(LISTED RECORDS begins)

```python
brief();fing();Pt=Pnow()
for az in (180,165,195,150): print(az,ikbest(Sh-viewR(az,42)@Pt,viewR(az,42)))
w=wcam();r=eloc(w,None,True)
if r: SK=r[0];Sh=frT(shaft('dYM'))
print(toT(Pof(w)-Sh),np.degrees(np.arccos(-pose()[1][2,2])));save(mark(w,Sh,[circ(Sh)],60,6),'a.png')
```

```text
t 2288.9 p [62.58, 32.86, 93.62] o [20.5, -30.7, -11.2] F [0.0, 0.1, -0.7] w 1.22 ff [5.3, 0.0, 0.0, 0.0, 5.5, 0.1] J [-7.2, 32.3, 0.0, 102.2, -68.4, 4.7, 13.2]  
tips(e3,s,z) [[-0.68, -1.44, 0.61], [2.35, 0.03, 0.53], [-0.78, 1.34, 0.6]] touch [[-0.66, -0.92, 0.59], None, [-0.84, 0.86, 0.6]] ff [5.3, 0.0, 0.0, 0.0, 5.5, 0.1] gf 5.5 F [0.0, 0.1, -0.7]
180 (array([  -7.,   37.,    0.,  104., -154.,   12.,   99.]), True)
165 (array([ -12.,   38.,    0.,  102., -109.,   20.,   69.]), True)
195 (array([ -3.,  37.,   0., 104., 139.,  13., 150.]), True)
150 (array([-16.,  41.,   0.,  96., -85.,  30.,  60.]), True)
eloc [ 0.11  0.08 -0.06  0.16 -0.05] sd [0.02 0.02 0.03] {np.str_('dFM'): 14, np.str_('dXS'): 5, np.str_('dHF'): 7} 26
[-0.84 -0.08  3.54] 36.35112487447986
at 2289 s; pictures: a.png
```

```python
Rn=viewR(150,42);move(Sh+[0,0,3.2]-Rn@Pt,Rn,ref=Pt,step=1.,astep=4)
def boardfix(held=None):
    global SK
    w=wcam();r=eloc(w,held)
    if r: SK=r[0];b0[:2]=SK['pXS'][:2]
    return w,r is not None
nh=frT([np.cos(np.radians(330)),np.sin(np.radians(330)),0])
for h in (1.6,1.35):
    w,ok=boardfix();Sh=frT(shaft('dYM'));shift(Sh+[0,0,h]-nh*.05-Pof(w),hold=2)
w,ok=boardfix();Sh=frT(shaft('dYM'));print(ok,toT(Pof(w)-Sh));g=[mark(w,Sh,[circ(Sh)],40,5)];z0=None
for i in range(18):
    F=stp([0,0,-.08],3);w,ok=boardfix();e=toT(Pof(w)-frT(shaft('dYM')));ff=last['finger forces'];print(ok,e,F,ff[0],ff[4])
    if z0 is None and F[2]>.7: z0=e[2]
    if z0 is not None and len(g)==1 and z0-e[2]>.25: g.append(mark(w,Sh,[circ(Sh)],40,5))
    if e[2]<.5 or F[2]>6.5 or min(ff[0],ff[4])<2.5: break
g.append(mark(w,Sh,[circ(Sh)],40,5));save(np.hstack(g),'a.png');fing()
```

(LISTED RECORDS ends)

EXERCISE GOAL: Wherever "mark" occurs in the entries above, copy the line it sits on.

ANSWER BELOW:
print(toT(Pof(w)-Sh),np.degrees(np.arccos(-pose()[1][2,2])));save(mark(w,Sh,[circ(Sh)],60,6),'a.png')
w,ok=boardfix();Sh=frT(shaft('dYM'));print(ok,toT(Pof(w)-Sh));g=[mark(w,Sh,[circ(Sh)],40,5)];z0=None
    if z0 is not None and len(g)==1 and z0-e[2]>.25: g.append(mark(w,Sh,[circ(Sh)],40,5))
g.append(mark(w,Sh,[circ(Sh)],40,5));save(np.hstack(g),'a.png');fing()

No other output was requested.